You're adding speed ("going faster").

You're adding a 200% of speed, which is twice the nominal speed (the 100%). Given the nominal speed is 1x and you're adding 2x, you end with triple the magnitude of the original nominal speed.

2 comments

It would be nice if this were the universal meaning of this phrasing but people do use it to mean both "twice as fast" (2x) and "faster by double the original speed" (3x).

People will rail about them using it wrong but it's pretty useless when you have to basically guess whether people subscribe to your definition of "right" before you can understand something.

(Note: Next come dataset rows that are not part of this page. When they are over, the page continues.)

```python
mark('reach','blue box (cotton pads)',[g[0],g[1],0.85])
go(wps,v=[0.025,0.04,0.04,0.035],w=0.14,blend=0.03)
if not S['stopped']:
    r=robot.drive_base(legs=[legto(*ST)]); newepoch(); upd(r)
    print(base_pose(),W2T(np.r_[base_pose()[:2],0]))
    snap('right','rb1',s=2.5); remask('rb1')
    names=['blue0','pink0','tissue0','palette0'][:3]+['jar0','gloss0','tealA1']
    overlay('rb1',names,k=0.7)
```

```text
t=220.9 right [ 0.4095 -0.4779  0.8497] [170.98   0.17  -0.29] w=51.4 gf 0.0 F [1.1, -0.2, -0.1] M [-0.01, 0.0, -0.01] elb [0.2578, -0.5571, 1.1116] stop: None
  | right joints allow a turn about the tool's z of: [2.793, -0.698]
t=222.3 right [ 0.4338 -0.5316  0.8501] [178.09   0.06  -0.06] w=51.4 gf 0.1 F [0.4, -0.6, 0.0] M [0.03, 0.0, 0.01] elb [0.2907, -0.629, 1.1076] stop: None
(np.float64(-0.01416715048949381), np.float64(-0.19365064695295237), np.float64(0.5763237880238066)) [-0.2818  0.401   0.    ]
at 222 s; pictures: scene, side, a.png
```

You've dodged the question mark. What does 50% faster mean? What does 67% faster mean? What does 75% faster mean?

I'm using the exact same terminology, so splitting hairs on phrasing isn't going to work for me.

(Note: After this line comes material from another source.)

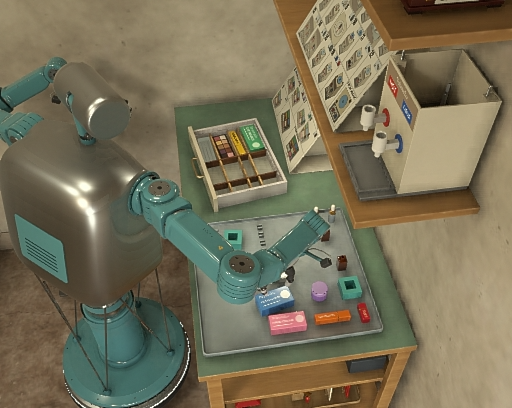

Something crawls along at 1 m/s.

After some clever engineering, it now runs 50% faster. Its speed is now 100% (baseline) + 50% (improvement) = 150% of 1 m/s (original speed) = 1.5 * 1 m/s = 1.5 m/s

The budget option runs 20% slower than the original model. Its speed is 100% (baseline) - 20% (derating) = 80% * 1 m/s (original speed) = 0.8 m/s.

As sibling comments said, 50% faster means adding 50% of the nominal speed, so it's 1.5x the original magnitude.